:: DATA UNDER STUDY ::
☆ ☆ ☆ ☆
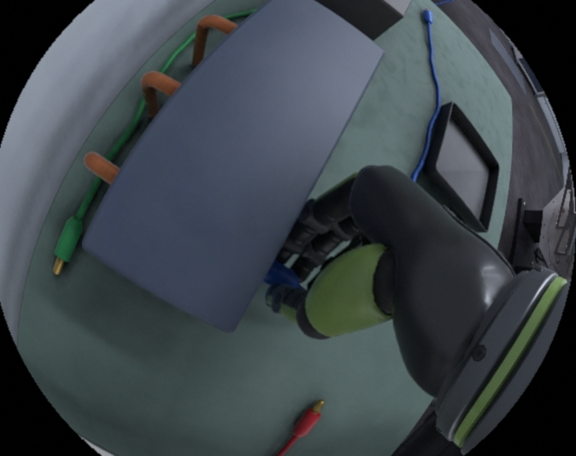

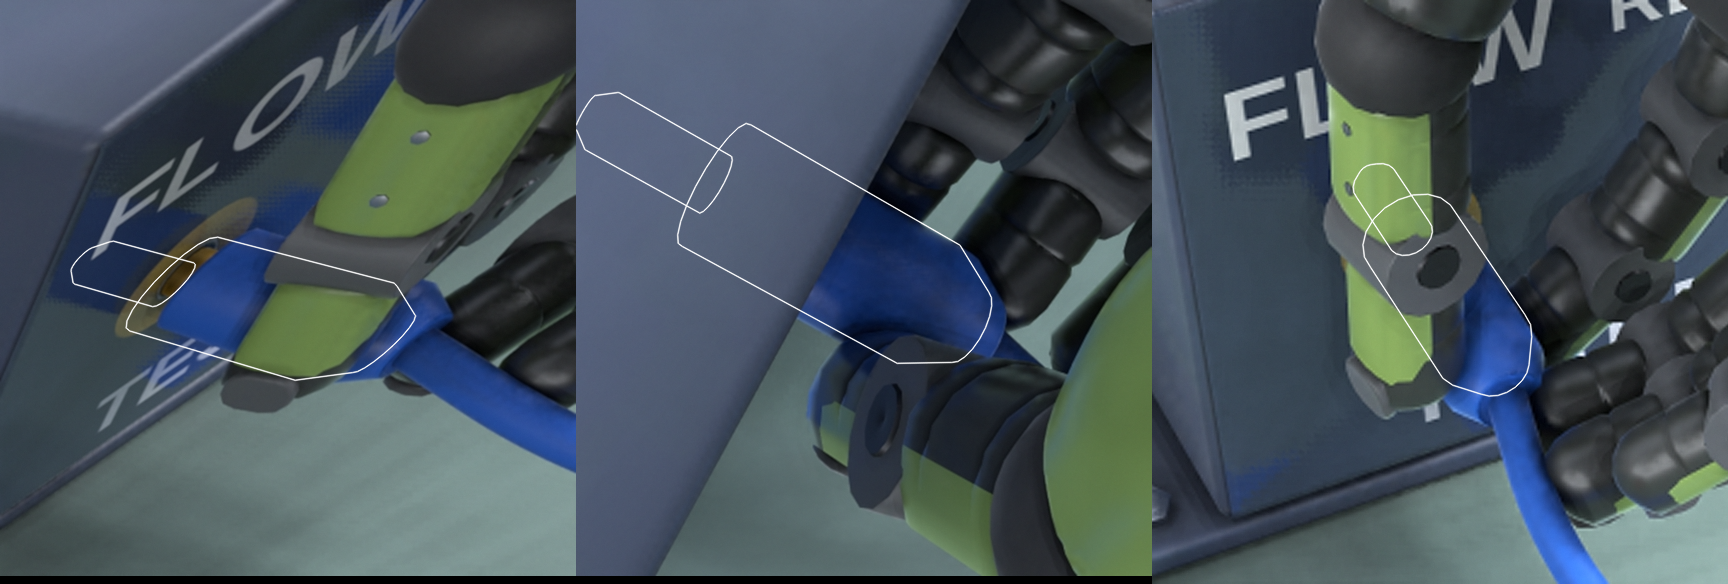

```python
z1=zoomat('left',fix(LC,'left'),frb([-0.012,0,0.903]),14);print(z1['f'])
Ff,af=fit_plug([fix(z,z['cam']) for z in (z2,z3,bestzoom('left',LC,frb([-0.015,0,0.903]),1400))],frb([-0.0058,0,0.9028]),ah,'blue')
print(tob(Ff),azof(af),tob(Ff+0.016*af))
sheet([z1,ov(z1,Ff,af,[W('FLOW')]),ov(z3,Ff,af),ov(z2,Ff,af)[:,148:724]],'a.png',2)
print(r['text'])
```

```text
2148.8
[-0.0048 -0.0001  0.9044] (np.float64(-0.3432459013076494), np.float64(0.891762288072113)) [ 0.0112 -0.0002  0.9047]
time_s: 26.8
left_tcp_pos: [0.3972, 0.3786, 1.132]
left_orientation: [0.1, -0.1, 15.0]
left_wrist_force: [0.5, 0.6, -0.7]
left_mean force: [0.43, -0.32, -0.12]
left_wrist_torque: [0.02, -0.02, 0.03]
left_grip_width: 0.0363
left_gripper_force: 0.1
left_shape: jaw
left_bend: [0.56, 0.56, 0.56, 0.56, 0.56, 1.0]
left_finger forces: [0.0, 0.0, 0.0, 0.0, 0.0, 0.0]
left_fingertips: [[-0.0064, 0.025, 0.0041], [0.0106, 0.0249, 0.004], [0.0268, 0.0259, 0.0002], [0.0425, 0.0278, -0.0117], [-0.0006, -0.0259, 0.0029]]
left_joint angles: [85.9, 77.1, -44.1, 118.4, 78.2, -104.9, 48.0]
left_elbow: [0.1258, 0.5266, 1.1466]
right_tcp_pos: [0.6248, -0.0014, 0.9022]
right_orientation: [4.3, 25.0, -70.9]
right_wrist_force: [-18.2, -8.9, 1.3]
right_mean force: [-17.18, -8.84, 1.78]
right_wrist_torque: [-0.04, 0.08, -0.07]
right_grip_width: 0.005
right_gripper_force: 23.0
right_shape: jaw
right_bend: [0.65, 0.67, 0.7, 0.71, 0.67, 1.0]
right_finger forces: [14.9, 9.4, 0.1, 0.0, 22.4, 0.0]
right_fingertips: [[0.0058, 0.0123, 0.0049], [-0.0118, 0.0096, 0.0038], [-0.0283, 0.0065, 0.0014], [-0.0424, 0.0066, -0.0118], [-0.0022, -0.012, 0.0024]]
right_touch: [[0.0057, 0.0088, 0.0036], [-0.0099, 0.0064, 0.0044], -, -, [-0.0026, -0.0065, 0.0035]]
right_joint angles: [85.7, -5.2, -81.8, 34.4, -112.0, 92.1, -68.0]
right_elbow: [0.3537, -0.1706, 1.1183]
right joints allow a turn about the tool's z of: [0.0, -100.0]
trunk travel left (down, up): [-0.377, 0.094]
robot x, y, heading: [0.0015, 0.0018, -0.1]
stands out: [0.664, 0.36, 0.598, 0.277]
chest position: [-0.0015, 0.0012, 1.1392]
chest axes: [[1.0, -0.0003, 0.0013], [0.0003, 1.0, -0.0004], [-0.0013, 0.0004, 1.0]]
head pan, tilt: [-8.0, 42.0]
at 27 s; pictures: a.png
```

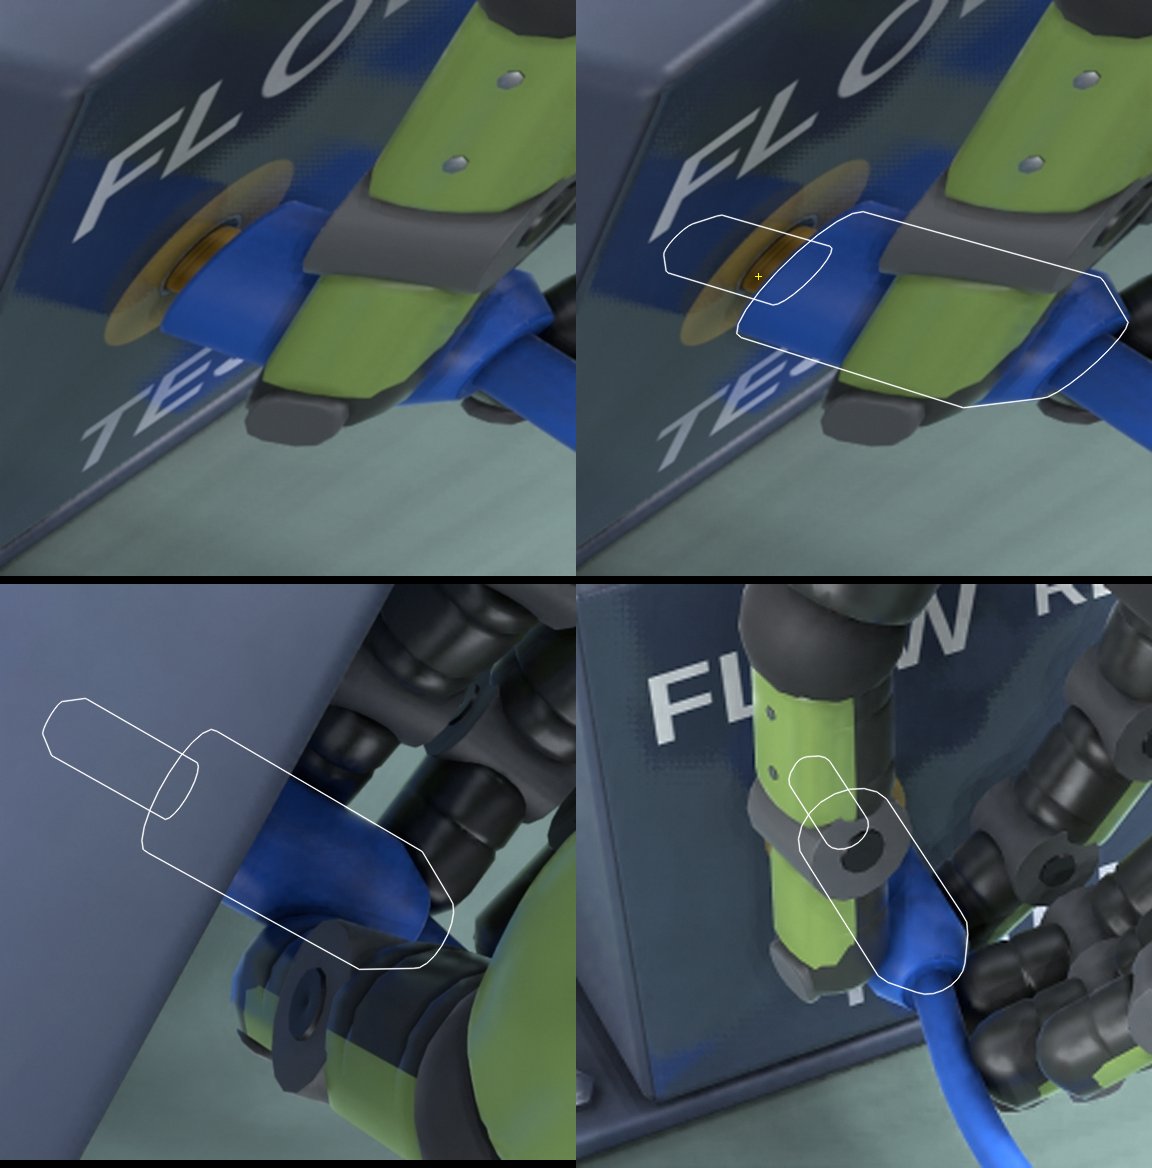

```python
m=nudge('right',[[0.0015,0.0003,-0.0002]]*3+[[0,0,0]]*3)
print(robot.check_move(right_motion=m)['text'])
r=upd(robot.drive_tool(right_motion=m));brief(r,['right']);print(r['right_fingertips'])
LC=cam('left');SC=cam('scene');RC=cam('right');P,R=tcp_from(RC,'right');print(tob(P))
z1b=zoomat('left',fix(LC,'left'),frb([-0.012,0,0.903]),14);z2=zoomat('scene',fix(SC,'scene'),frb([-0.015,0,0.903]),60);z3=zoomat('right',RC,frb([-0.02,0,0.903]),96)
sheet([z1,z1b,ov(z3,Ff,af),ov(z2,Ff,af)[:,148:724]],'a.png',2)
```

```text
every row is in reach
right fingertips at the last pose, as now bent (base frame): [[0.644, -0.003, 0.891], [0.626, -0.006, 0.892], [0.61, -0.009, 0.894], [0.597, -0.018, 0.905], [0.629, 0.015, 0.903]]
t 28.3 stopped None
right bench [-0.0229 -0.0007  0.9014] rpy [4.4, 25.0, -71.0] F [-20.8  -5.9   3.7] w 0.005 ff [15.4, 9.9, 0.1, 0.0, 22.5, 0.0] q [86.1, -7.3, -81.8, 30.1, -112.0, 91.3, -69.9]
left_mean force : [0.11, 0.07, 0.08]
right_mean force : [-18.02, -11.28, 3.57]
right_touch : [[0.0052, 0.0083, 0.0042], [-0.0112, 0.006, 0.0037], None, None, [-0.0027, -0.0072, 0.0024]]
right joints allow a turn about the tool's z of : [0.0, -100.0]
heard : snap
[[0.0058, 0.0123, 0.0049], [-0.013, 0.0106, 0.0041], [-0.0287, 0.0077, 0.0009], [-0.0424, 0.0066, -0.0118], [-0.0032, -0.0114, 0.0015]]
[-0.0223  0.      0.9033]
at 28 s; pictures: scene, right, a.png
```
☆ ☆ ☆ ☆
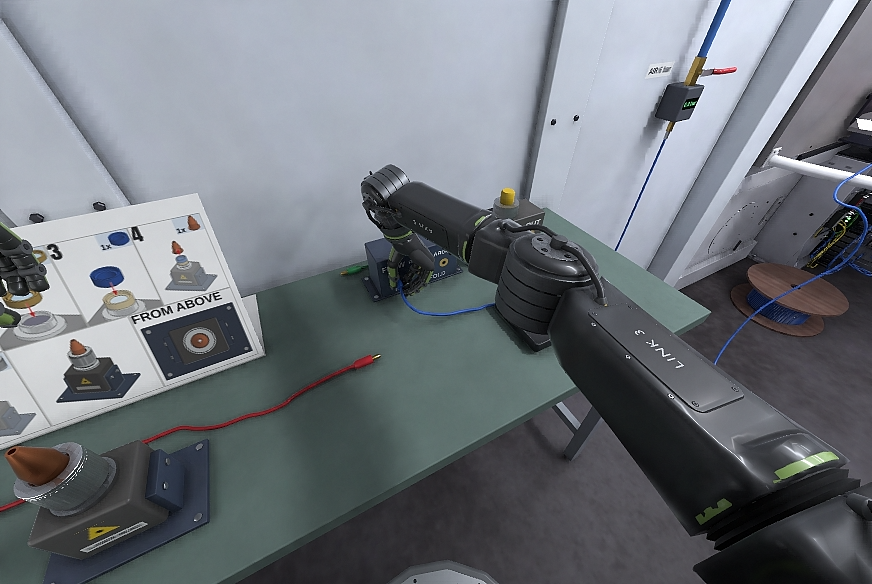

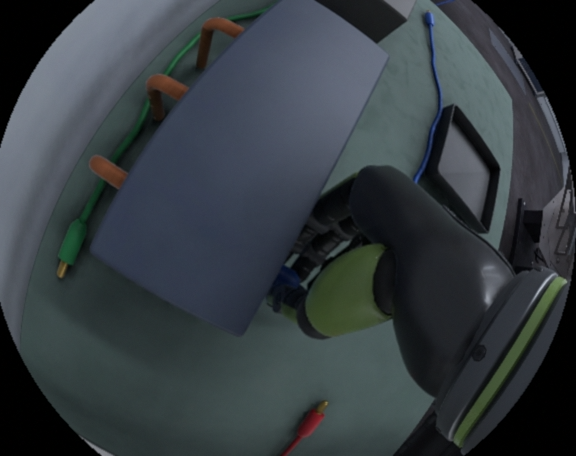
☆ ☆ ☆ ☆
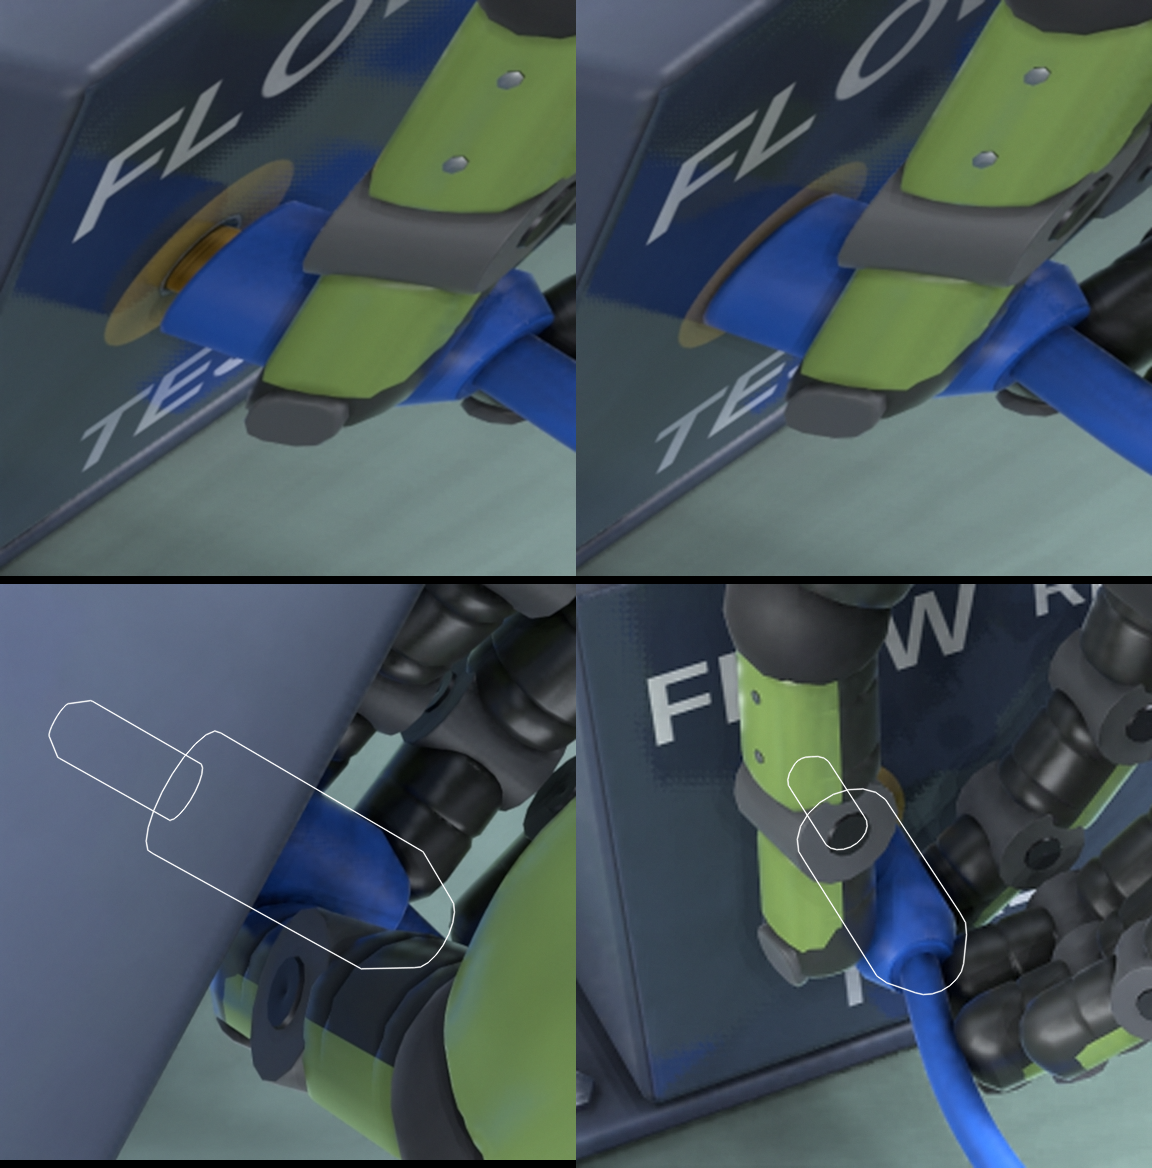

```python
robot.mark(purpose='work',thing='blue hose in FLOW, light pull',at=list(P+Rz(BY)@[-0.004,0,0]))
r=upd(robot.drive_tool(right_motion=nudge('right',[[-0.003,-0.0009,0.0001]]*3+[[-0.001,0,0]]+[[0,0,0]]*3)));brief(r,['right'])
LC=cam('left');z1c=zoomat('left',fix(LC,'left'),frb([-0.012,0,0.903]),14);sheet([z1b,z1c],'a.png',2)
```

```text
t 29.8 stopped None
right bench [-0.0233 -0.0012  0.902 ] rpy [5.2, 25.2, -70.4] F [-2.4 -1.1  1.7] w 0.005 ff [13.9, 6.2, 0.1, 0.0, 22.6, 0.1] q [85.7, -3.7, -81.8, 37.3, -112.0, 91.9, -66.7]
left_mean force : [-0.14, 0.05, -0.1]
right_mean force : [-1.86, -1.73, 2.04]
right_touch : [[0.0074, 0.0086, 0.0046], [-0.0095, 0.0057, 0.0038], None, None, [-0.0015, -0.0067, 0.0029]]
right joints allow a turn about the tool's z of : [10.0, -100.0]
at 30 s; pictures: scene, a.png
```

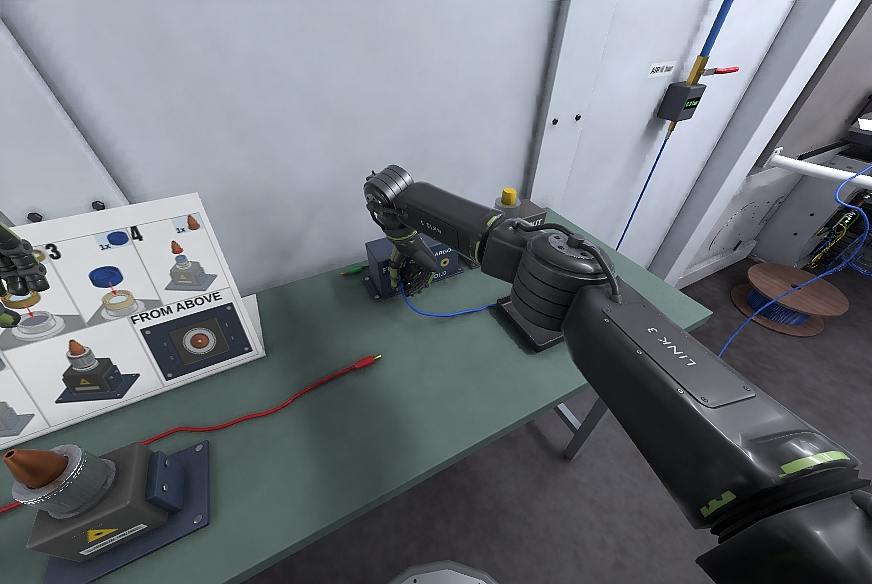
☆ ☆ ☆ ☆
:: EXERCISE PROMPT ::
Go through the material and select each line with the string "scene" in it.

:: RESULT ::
LC=cam('left');SC=cam('scene');RC=cam('right');P,R=tcp_from(RC,'right');print(tob(P))
z1b=zoomat('left',fix(LC,'left'),frb([-0.012,0,0.903]),14);z2=zoomat('scene',fix(SC,'scene'),frb([-0.015,0,0.903]),60);z3=zoomat('right',RC,frb([-0.02,0,0.903]),96)
at 28 s; pictures: scene, right, a.png
at 30 s; pictures: scene, a.png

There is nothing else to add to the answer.